Reports of a secretive backcountry planning group made up of state officials and conservation organizations have only fed the feeling of threat. "There are forces at work inside and outside government that would prefer to create these [wilderness] areas and manage them without hunting and trapping and snowmobiling and ATVs," Smith insists.

In the end, the Katahdin Lake bill passed with a compromise that left two thousand acres in the northern end of the plot open to traditional uses while the lake and four thousand acres surrounding it remain a wilderness preserve. Almost everyone involved admits the compromise is an empty gesture -- the northern section is almost inaccessible and lousy hunting territory anyway.

The Allagash bill also passed, thanks to what St. Pierre says was some unusually blunt arm-twisting. "There was a lot of jockeying to position the Allagash bill and Katahdin Lake," he explains. "The conservation community tried to get the Katahdin Lake issue settled first. Several legislators told us the legislature would vote on the Allagash bill first, and if the damned environmentalists didn't stop opposing the Allagash deal, they would kill Katahdin Lake. They made it clear they were going to hold Katahdin Lake hostage."
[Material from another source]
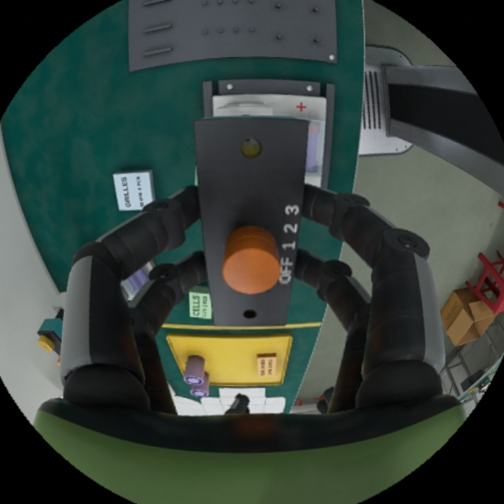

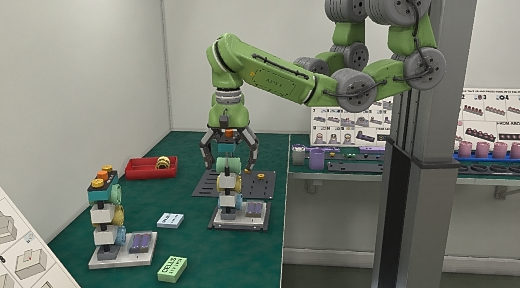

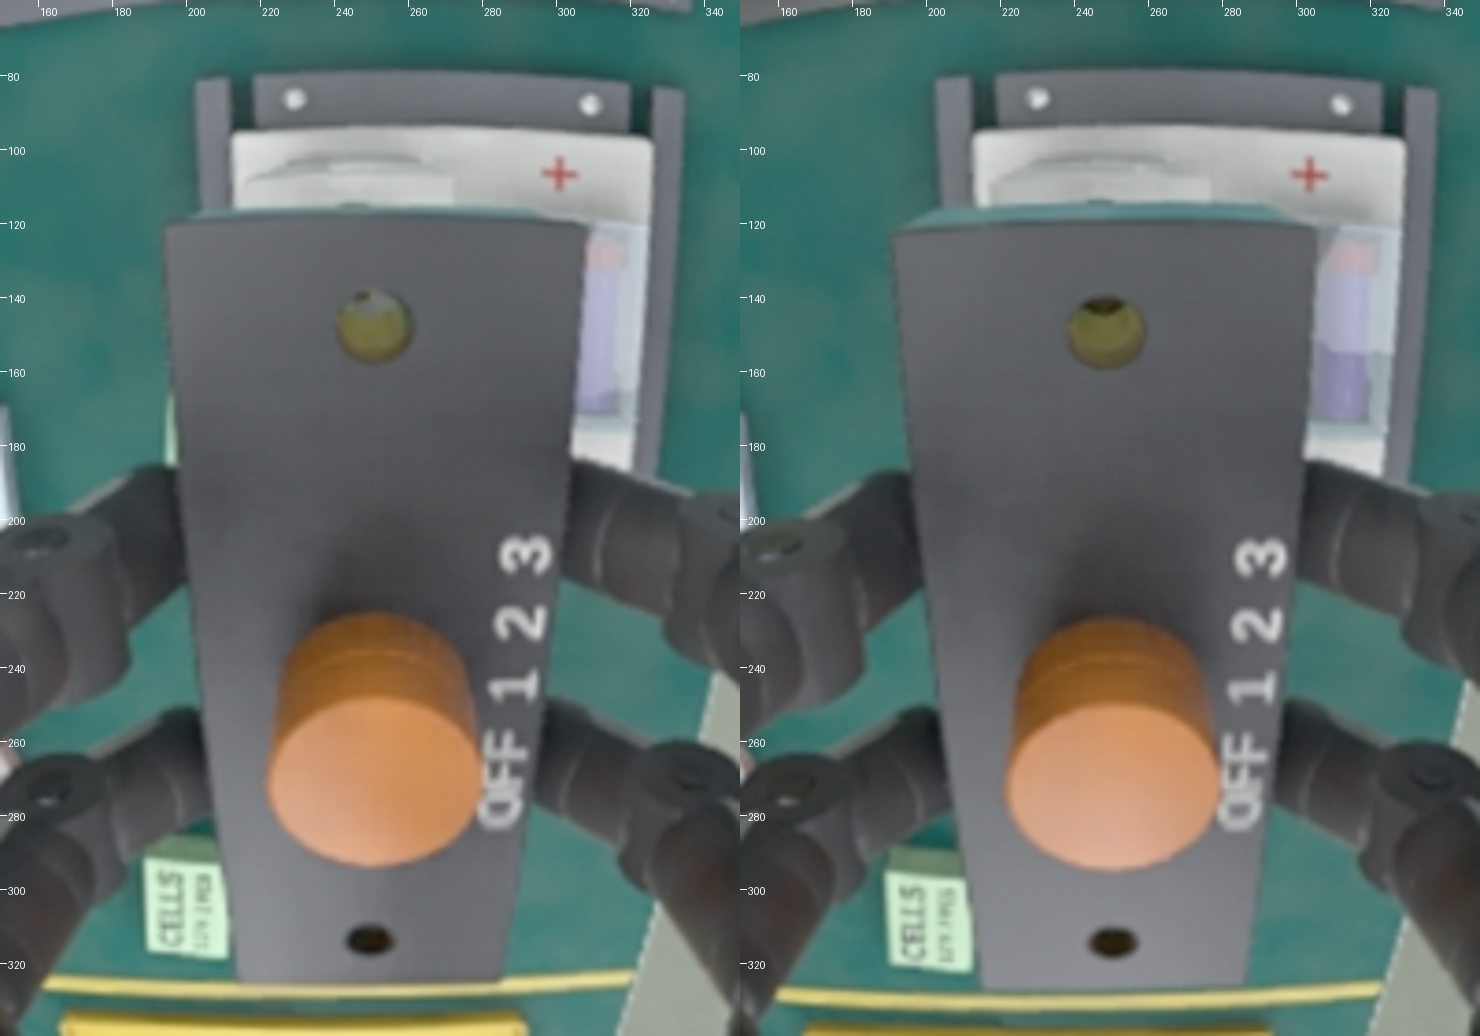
In retrospect, "the whole thing was a shame," says Meyers of the snowmobile association. "It never needed to happen this way. It ended up being more contentious than the Sunday hunting issue, and that one tore people apart."

But Meyers, Smith, and Paul all agree that Katahdin Lake may only be the first salvo, and long-range conservation efforts like the Land for Maine's Future program could be in the line of fire. "You're going to see us and a lot of other folks in the North Country taking a harder stand," Meyers explains. "We have to, even though we don't want to. God knows none of us likes to go out and pick a fight. But we see these outside forces dictating something pretty significant without including residents or traditional users."

"I heard one legislator say that this [Katahdin Lake] deal by itself isn't bad," Piotti recalls, "but he sees it as a symptom of the future, and that is very bad. I don't think we saw that [attitude] coming."

Millinocket town councilor Paul says he is hearing a new determination throughout northern Maine, as well as a hardening of us-versus-them attitudes that he feels himself. "We're tired of being colored with this broad paintbrush as rednecks who shoot all the animals with our guns and tear up the countryside with our machines," he asserts. "The preservation of land is cultural for us. But what we're hearing the other side say is 'We want preservation, too, but with you gone.' Well, we're staying. Get used to it."